Jason crept from the stairs and back across the landing to the front bedroom, where the other landline sat on the windowsill. He brought the receiver to his ear and waited for Gabe to continue his conversation. Instead, he heard the screen door slam downstairs, followed by the sound of footsteps across the porch and down into the dark pool of night.
“Hello?” Jason whispered into the receiver. “Is anyone there?”
For a moment he thought he could make out the sound of someone breathing. After a long minute in which he heard nothing else, however—only a hollow vacuum of noise, devoid of texture and tone—he decided the line was dead.
Chapter Six
* * *
When Gabe finally awoke the next day and came downstairs around noon, Jason asked when he’d be ready to leave for their daily canvass. Gabe begged off, saying he was going to hang around the house, as he wasn’t feeling very well: something he’d eaten the previous night that hadn’t sat right with him.
“I can handle it,” Jason said. “Rest up, okay? We need you at full strength.” He said good-bye, headed out to the car, and started down the drive. Maureen’s red Toyota was parked across the lawn in front of her studio; she and Donald must have returned from
Halifax sometime in the night.
When Jason reached the bottom of the hill, instead of pulling onto the main artery he took the small dirt road that led into the woods. He parked a hundred yards in—past a meandering bend that rendered the car undetectable from the property—and walked back on foot, sticking to the trees so he couldn’t be seen from the house.
He waited. Gabe appeared twenty minutes later via the rear deck, a six-pack of beer cradled like a baby in his arms. The boy walked toward the rear of the MacLeod House and through the tall grass, where he disappeared into the stand of firs skirting the lawn. Jason let another minute pass before following, and trailed after Gabe through the brush.
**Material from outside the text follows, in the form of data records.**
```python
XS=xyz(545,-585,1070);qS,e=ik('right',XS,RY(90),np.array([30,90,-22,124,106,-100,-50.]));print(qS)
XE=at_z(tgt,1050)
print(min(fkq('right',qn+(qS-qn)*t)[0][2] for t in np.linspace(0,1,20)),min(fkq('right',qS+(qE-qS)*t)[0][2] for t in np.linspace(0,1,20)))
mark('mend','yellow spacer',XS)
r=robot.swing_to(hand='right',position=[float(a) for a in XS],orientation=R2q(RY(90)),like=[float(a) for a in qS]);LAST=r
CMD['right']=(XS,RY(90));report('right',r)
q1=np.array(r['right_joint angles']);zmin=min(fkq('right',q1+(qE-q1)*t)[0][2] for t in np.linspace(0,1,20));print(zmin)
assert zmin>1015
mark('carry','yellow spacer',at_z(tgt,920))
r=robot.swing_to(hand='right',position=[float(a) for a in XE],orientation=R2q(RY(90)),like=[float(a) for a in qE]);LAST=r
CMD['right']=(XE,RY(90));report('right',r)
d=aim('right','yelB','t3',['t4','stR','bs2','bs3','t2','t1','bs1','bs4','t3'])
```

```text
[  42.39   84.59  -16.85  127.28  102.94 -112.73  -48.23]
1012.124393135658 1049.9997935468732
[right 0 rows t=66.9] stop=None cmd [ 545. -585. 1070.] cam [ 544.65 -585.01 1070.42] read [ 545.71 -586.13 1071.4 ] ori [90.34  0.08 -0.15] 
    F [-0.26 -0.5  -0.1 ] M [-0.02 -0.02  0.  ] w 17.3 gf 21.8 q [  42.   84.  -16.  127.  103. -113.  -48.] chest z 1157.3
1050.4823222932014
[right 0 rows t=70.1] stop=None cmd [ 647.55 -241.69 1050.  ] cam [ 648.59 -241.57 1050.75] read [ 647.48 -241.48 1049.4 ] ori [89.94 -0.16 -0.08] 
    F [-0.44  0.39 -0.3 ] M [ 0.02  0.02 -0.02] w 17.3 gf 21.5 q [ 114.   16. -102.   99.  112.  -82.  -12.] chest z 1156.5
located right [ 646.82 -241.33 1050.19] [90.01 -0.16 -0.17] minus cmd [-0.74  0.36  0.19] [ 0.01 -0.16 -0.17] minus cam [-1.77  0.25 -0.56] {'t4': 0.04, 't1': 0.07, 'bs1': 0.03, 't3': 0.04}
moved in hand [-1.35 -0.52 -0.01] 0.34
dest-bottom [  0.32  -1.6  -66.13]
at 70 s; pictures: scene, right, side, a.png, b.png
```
After some time Jason heard the sound of voices and slowed, crouching to peer through the foliage. He spotted Gabe sitting cross-legged on a patch of packed grass beside the creek; it was where they had come across Donald their second day in the cove, directly behind the burned-out remains of the Colony. This time instead of Donald it was Fred Cronin in his place, the little man perched upon a rock with a walking stick thrust into the ground beside him like the stylus of a sundial.
Through the tangled briar, Jason made out a small arrangement in the center of a circle of stones: an apple, a loaf of barmbrack, a black-and-white bandanna tied in a knot, as well as a plate of half-devoured meat, bones jutting from decomposing flesh. It had the appearance of an abandoned picnic, or some kind of offering. A lure, perhaps, for an animal. The circle was laid out close to where the pair sat, though its placement gave the distinct impression of separation. Jason couldn’t hear what they were saying, only an occasional word as it floated on the wind like a dandelion seed. Daylight. Indigenous. Essence.
As he leaned in for a closer listen, a dog began barking from the opposite bank of the creek. Jason stumbled back, broke into a trot as he moved quickly through the bracken, and kept running after he hit the path. He jogged for a mile or more, brooding over Fred Cronin and Gabe’s secretive meeting. It had probably been Cronin on the phone last night with Gabe, filling the boy’s head with more talk of the Other Kind. Grimm tales of swapped children and glowing lights, all the legends that only a fellow local could either corroborate or contradict.